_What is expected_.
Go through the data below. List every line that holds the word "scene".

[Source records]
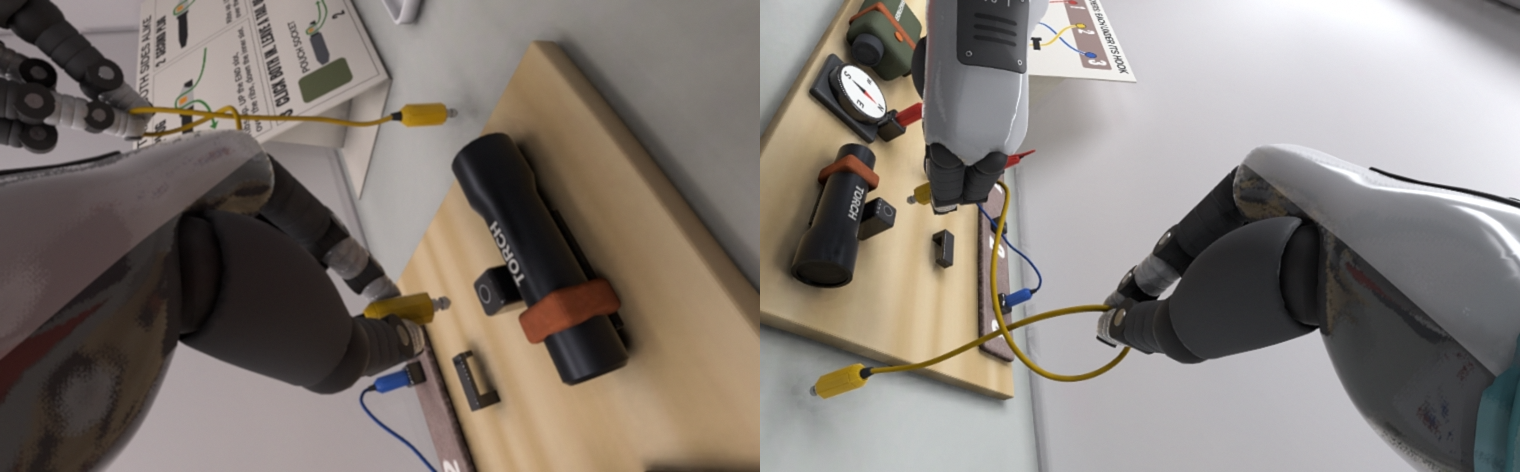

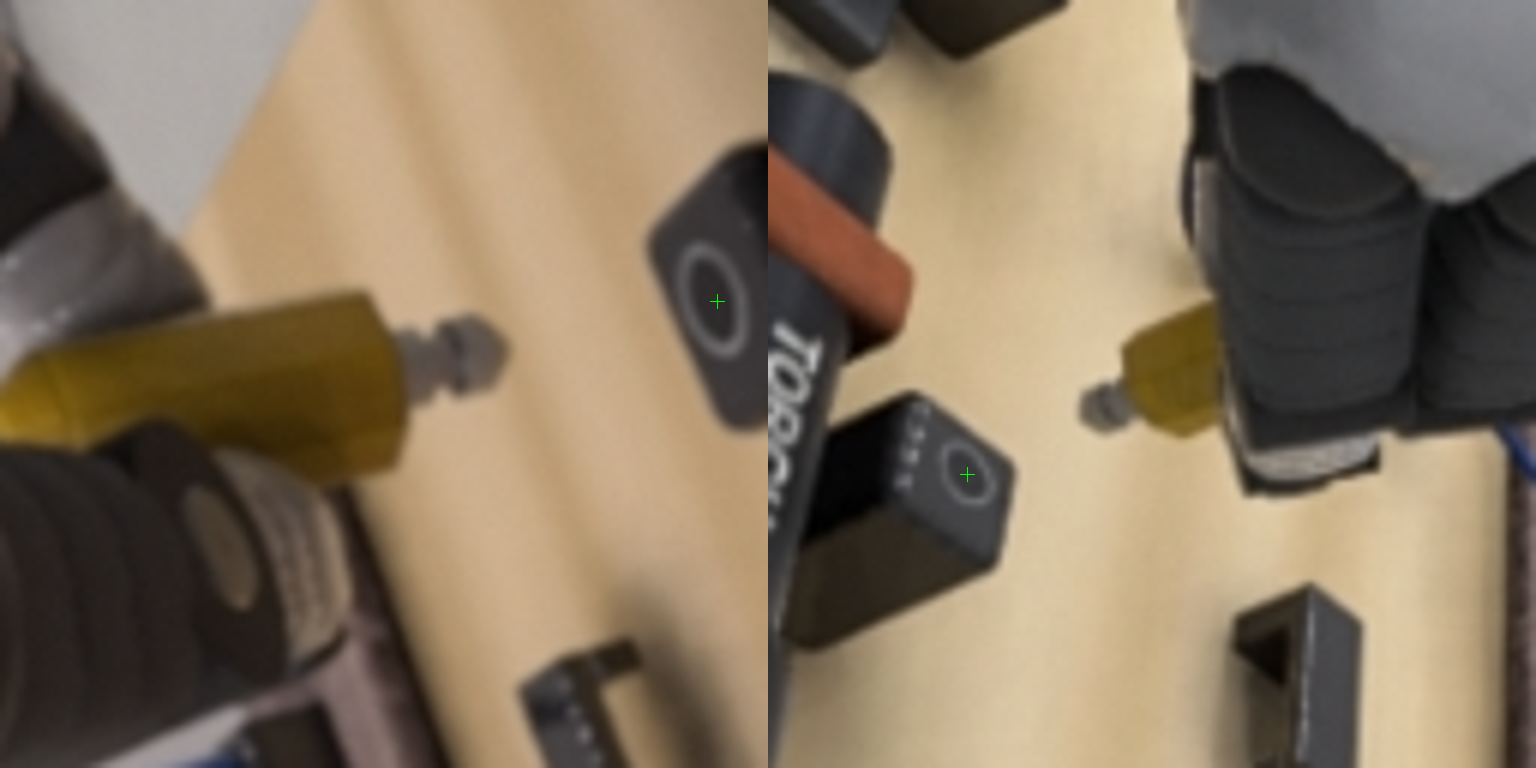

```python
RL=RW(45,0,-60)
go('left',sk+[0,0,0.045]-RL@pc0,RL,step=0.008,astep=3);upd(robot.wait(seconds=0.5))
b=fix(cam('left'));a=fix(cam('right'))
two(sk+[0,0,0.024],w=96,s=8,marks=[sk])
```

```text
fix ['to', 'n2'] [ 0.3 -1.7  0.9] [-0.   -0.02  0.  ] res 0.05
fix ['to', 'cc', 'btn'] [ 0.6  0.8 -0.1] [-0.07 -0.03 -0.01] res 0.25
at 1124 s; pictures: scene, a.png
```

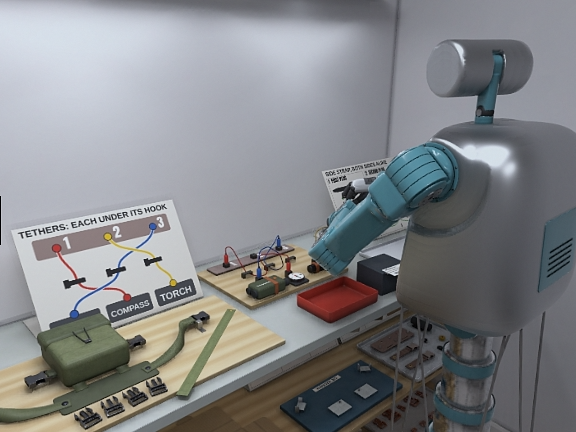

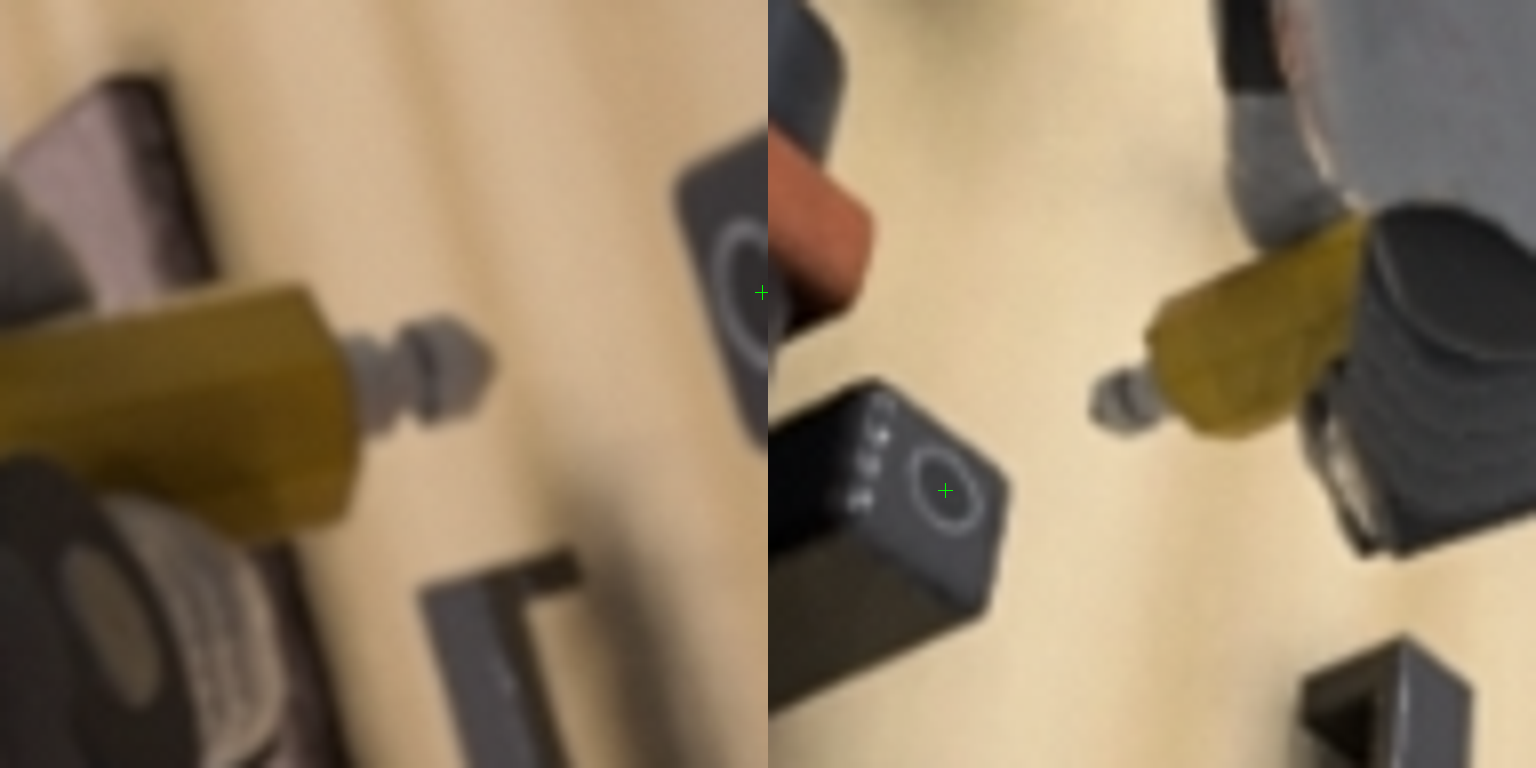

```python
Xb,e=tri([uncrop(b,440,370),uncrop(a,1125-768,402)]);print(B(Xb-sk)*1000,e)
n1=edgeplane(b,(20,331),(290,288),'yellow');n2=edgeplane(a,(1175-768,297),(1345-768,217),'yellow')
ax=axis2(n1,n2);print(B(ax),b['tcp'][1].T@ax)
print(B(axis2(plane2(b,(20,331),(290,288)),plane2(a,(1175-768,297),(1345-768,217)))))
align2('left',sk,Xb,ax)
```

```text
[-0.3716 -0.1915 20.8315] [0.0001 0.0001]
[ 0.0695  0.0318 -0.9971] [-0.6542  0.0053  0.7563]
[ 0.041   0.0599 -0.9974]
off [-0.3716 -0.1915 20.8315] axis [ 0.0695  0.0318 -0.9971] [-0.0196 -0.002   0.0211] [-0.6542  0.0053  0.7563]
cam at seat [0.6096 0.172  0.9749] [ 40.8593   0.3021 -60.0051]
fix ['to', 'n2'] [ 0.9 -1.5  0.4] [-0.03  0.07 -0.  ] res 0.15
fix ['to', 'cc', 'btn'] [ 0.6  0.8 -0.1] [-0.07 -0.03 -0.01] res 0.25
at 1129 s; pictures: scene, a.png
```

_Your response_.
at 1124 s; pictures: scene, a.png
at 1129 s; pictures: scene, a.png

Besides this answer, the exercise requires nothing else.